この事例は、内部不正が次のような形で積み重なっていくことを示しています。
- 異議が唱えられないまま放置される小さな規程違反
- 統制テストではなく、信頼や在職年数に過度に依存していること
- 何かがおかしいと感じても「証明された」状態ではない場合に、エスカレーションが十分に行われない不十分なエスカレーション慣行
- 高い権限を持つ役割に対する摩擦を減らしてしまう、限定的な独立監督体制
まさにこのことから、社内不正の防止は単なるコンプライアンス上のチェック項目ではなく、ガバナンス上の重要な取り組みとして扱わなければなりません。
静かに制御が失敗する場所
内部の横領事件における破綻点は、華やかさはないものの、繰り返し見られる傾向があります。
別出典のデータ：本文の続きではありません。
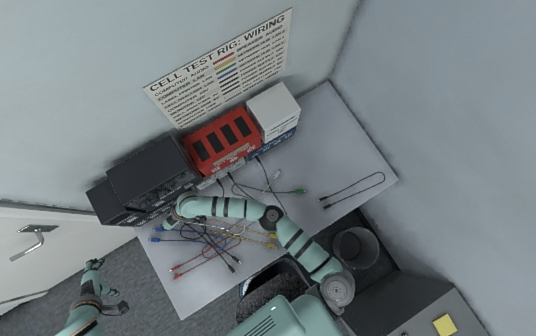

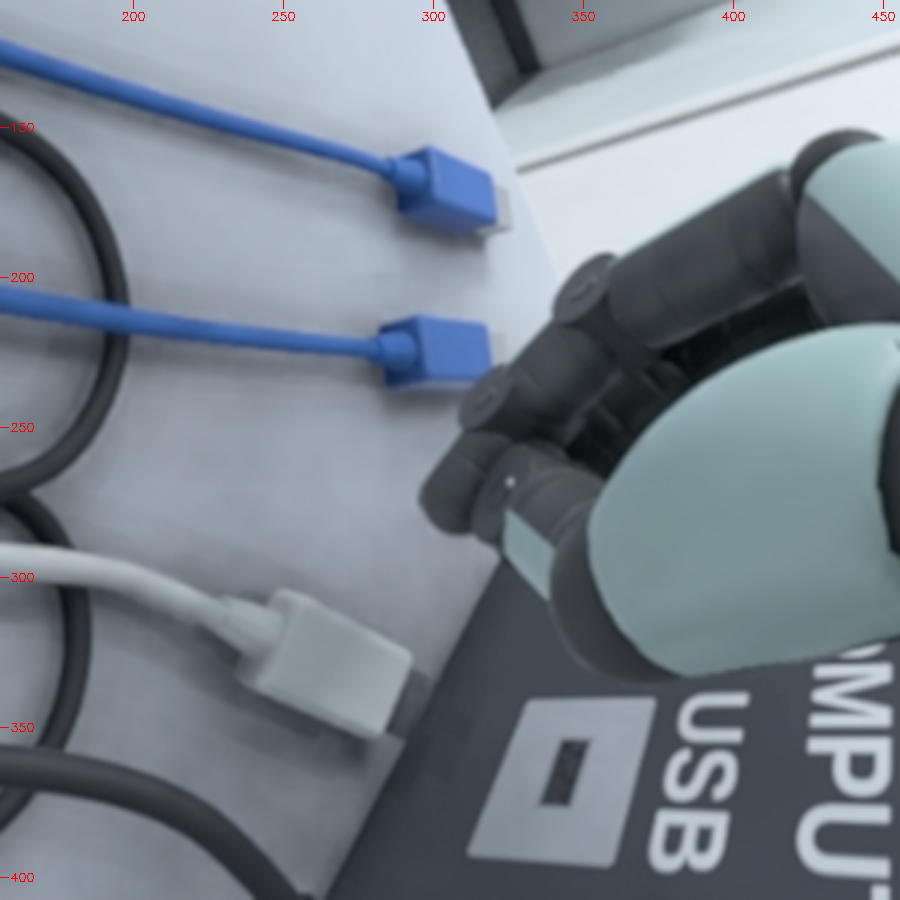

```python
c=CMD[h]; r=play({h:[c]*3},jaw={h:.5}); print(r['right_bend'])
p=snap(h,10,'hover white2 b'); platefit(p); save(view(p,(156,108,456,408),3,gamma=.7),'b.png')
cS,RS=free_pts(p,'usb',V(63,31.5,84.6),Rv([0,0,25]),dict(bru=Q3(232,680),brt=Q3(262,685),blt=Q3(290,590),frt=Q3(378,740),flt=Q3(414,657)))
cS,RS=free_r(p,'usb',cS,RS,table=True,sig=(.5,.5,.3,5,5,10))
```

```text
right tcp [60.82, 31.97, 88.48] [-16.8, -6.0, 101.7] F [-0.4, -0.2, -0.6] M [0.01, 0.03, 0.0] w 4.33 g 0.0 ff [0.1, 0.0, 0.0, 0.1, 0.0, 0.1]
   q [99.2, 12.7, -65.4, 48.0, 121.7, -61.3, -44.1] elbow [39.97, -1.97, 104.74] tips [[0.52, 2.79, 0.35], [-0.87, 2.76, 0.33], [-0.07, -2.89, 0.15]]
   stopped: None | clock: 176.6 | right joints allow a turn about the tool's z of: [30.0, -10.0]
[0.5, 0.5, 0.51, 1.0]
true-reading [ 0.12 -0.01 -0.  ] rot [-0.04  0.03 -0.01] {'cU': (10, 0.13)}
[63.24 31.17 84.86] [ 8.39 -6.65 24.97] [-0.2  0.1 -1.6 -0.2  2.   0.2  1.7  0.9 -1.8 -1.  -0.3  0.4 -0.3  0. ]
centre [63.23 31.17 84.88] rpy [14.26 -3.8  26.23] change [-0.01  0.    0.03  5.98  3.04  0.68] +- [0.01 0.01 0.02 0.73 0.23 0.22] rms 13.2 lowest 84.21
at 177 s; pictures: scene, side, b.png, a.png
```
よく見られる失敗箇所としては、次のようなものがあります。
- 一人の担当者が取引の開始と承認、あるいは照合と修正の両方を行えてしまう職務分掌の不備
- アクセス権限の見直し手続きが一貫しておらず、権限が定期的な検証なしに蓄積されてしまうこと
- 特に、在職期間や評判によって役割が「安全」とみなされる場合に、独立した監督が十分に行われていない
- エスカレーションの基準が不明確で、スタッフが異常に気づいても、いつ・どのように報告や引き上げを行えばよいのか分からない
これらは小さなひびですが、誰もストレステストをしないと、気づかれないまま静かに広がっていきます。
信用組合が強化できる実務的なセーフガード
ここでは現実的な姿勢を保ちたいと思います。多くの信用組合はすでに強力な安全対策を講じています。これは一から作り直すことではなく、その対策をさらに強化し、制度としてきちんと整えることが目的です。
実践的な安全対策には、次のようなものがあります。
- 明確なトリガーとフォローアップ基準を定めて、従業員による不正行為の監視を強化すること
- 行動から監査のタイミングを予測できないよう、定期的なレビューだけでなく、ランダムな監査プログラムを制度化すること
- 不正対策部門と内部監査部門の連携を強化し、調査で得られたシグナルをガバナンス検証に反映させること
- 年次レビューサイクルだけでなく、オペレーショナルリスク管理と結びついた一貫した統制テスト
- 承認、オーバーライド、調整、および例外対応のための明確に定義されたレビュー手続き
金融機関での横領は、多くの場合、予測しやすさと管理の隙を悪用して行われます。ランダム性と一貫性を高めることで、その両方を減らすことができます。
社内における説明責任の文化を築く
内部不正の防止は、単に不正行為を発見することだけが目的ではありません。社内の説明責任の文化と、企業全体の不正防止ガバナンスを強化することが重要なのです。
つまり、次のことを指します。
- 所有権、実施サイクル、記録された結果を伴う明確なオペレーショナルリスクの管理体制
- 非公式な「問題なさそう」という評価ではなく、測定可能なフォローアップを伴う一貫した統制テスト
- 何をいつ誰がレビューするのかという曖昧さを取り除く、明確に定義されたレビュー手順
- 透明性のある説明責任により、スタッフが懸念事項を早期にエスカレーションしやすい環境を整えること
体系的なガバナンス・フレームワークと透明性の高い説明責任に投資する信用組合は、内部不正リスクの露呈を防ぎ、組合員の信頼を維持しやすくなります。
Fraudologyにおけるバンキングの進化
使命は変わりません:
- 不正防止に関する教育をさらに充実させる。
- 銀行業界コミュニティのリーダーシップを強化する。
- 地域銀行や信用組合の内部で実務を担う真のオペレーターを支援する。
- 持続可能な不正対策コミュニティ構築のためのフレームワークを構築する。
- 誇張ではなく、現実に根ざした不正防止の思想的リーダーシップを推進する。
銀行の不正防止の未来は、コミュニティにかかっています。
信用組合の不正防止の未来は、協力体制にかかっています。
不正対策業界の進化の行方は、情報の共有と価値観の一致にかかっています。
私たちは次の段階へ進んでいます。
そして、私たちはそれを共に成し遂げます。
常に警戒を怠らず、情報をアップデートし、詐欺対策を前進させ続けましょう。